Limbaugh pointed out that the 2020 presidential election is especially important because the Democratic Party simply isn't what it used to be.

“We're not going to have the kind of country everybody thinks we're going to have," he predicted. "This is not the old 'Republicans versus Democrats,' where we all have the same objectives, just different philosophies on how to get there. They do not have those objectives any more. Their purpose is to erase the Constitution, start over rewriting it, eliminating the concept of 'The citizen has rights which prevail over government.'"

Limbaugh continued, pointing out that the notion is frightening at best. “It's serious, and it's scary, and we don't have a choice," he insisted. "You have to get out there and vote Trump."

Limbaugh added, "It's got to be Trump ... we've got to be America."

Your Real Anchorman live from home library. https://t.co/XMtCQohgNf
— Rush H. Limbaugh (@Rush H. Limbaugh)1603756205.0

What else?

Following his admission that his lung cancer has taken a turn for the worse, the conservative commentator pointed out that he's heavily relying on his Christian faith to endure until it's time to go home.

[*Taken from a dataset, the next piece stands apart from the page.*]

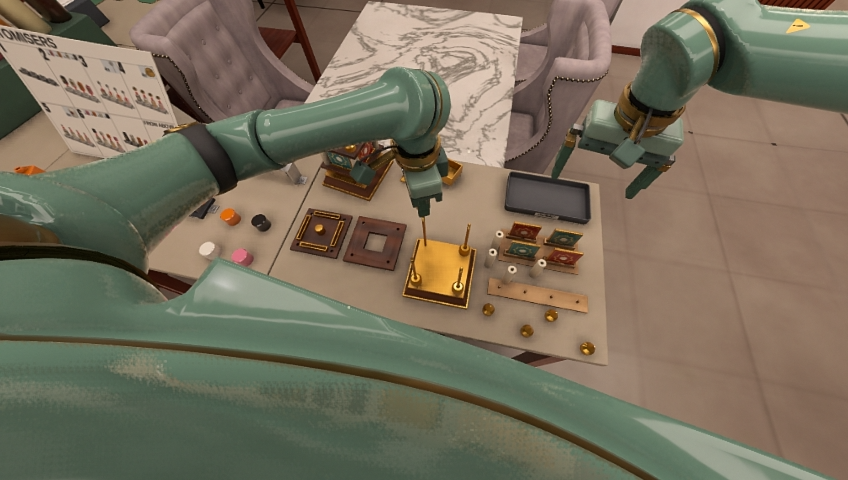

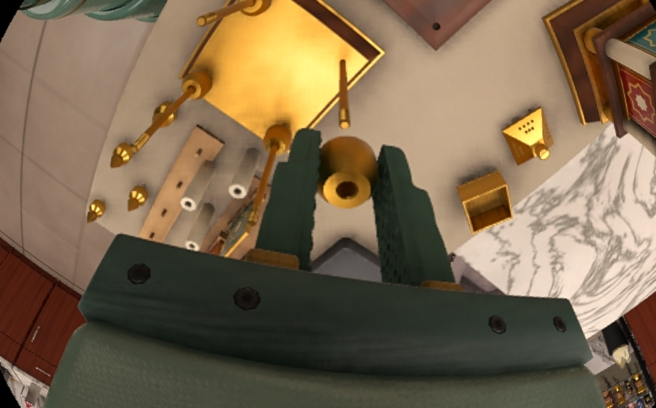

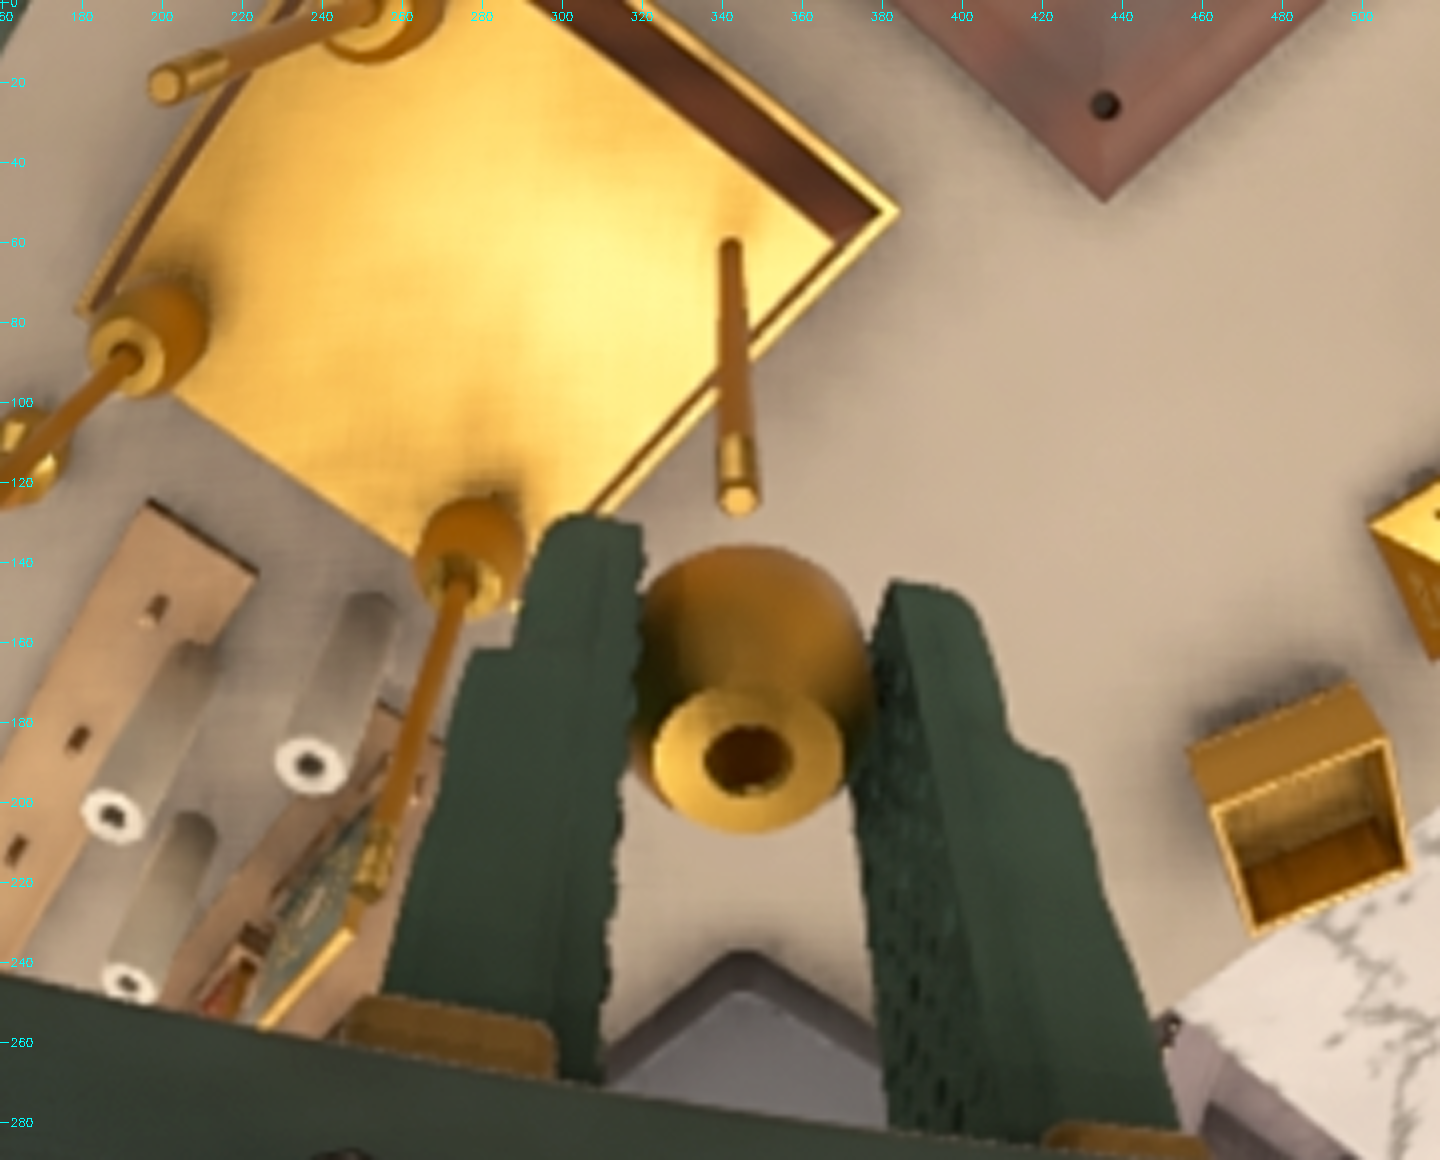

"I have a personal relationship with Jesus Christ," the host said during last week's broadcast. "It is of immense value, strength, confidence. And that's why I'm able to remain fully committed to the idea that what is supposed to happen will happen when it's meant to."

"There's some comfort in knowing that some things are not in our hands," Limbaugh added. "There's a lot of fear associated with that, too. But there is some comfort. It's helpful to be able to trust and to believe in a higher plan."